BARRE — The Washington County Sheriff’s Department has had to turn down some transports for those in custody and has handed over screening at the courthouse in Barre due to staffing issues.

A state official said security coverage at the courthouse has been an issue in multiple counties in the state to the point where some courts might have to cut the hours they are open.

Sheriff Samuel Hill said he’s had some deputies either retire or move on to other work and he hasn’t been able to replace them. Hill said he has five part-time positions open.

Sheriff’s departments typically have contracts for traffic control at construction sites and they are mandated to transport those in custody to and from court, and to serve legal paperwork, in addition to contracts for security screening at courthouses. But the shortage of deputies, who are usually the ones who fulfill the contracts, has forced Hill to cut screening services and trim his department’s availability for other duties.

He said people looking to fill those positions need proper training through the Criminal Justice Training Council.

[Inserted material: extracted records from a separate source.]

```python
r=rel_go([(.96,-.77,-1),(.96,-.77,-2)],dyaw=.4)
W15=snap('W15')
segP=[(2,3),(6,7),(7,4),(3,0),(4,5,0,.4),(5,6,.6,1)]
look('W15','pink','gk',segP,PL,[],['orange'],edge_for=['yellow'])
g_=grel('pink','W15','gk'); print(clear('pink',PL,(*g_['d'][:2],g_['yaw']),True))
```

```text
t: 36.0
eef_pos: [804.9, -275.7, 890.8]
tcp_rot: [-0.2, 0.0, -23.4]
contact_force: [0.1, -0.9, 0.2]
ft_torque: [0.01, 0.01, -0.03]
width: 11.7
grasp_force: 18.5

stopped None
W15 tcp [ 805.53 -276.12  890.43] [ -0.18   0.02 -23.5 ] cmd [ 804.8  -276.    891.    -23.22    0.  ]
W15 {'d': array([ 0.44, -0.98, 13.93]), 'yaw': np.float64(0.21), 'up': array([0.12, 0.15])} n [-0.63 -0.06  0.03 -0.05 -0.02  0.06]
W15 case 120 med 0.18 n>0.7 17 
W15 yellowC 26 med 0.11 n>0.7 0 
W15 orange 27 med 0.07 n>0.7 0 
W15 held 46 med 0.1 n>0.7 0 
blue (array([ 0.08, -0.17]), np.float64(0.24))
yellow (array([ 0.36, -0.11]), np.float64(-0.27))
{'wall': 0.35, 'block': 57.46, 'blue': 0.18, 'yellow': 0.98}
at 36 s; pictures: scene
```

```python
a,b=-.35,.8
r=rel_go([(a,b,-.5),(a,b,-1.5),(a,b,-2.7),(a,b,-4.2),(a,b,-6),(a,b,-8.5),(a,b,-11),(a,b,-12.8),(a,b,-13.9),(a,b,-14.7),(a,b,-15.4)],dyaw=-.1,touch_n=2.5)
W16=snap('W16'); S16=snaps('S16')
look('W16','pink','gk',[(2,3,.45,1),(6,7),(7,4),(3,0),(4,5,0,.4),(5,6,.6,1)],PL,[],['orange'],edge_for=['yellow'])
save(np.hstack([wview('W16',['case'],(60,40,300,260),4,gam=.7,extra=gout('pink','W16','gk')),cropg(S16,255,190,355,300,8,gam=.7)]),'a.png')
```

“Training to get certified is just so unwieldy time-wise most people just don’t have the time to do it,” he said. “They have a job or a family or something.”

Hill said the Vermont Police Academy recently canceled a training for part-time officers because there weren’t enough candidates who were going to attend. He said the training needed now to become certified as a part-time officer is much longer than the week it took when he started in 1984. Officers today are much better trained now than they were in the 1980s, he added.

Because of the lack of staff Hill said he and other higher ups in his department have had to be on the road more transporting those in custody to and from court. That added road time means he passes off much of the administrative work needed to run the department.

“We do it in between. We answer emails or fill out our grant paperwork or do our budget work, whatever we do in between whatever else we’re doing,” he said.

But he’s still had to tell the court he can’t do transports on certain days because he lacks the deputies.That shortage also forced him to completely give up security screening at the Washington County courthouse. There are usually two deputies at the entrance to the courthouse: one working the scanner and the other with the handheld metal detector. For the past year-plus Michael Stevens, the former Barre Town police chief and now a deputy with Lamoille County, has been doing screening at the courthouse along with a Washington County deputy.

Patricia Gabel, the state court administrator, said there have been challenges statewide with having sheriff’s departments covering the courts. Gabel said the Legislature gives the court system a certain amount of money for sheriff contracts for security and transporting and it’s not enough for some counties.

Years ago she said the Windham County Sheriff’s Department stopped working security for the court system because the department felt it wasn’t getting paid enough to do so. Gabel said the court now contracts with a private security firm for that county. She said the sheriff’s department in Bennington County also wants to be paid more but the money isn’t there so the hours the court is opened there have been reduced.

She said the sheriff’s department in Orleans County is experiencing the same recruiting issues as Washington County. Lamoille County deputies have had to step in and help in Orleans County as well, but Gabel said sending those deputies to Washington and Orleans Counties is not sustainable because it will eat up the available funds due to having to pay for things like mileage for the Lamoille deputies.

The required training can keep some candidates from even getting into the pool of available deputies.

Hill said there’s a three-phase process to become a part-time officer and the first phase involves a two-week training course at the Vermont Police Academy in Pittsfield. After that the officer is provisionally certified so they can work with another officer while continuing training. The next phase involves more specific training on things such as how to properly use a baton or process a drunk driver and Hill said that process can take over three weeks.

The third phase involves working with a field training officer. Hill said they are required to work with the FTO for a minimum of 60 hours, but he’s found it takes about 150 hours to really have an officer ready to work on their own.

“A lot of my really good candidates, mid to late 20s, have a job and five days vacation or a wife and a kid and just can’t do it,” he said.

Hill said over the last three years he hired two candidates for deputy positions, but they ended up quitting because they couldn’t get time off from their jobs so they had to withdraw from training.

He said he’s also talked to people who have said they don’t want to work in law enforcement.

“That’s kind of a trend also with everything that you see across the country and the world. Law enforcement used to be a first choice for a lot of people and it’s not so much,” he said.

Other police departments around the area have also reported having problems hiring, saying people don’t want to be police officers anymore.

Gabel said she’s gone to the Legislature asking for more money for the contracts with the sheriff’s departments and while the amount has gone up it’s still not what is needed.

If the problem isn’t addressed she said it’s possible court hours will need to be reduced in some counties which means court cases will take longer to go through the system.

Gabel said there needs to be a statewide review of law enforcement at courts. She said the judiciary enters into 14 different contracts for security at the over 20 courthouses in the state, one contract per county. She said that’s not a viable long-term strategy.

Gabel suggested the Legislature, law enforcement and the judiciary get together to problem solve and figure these issues out to make sure courts have the security coverage they need.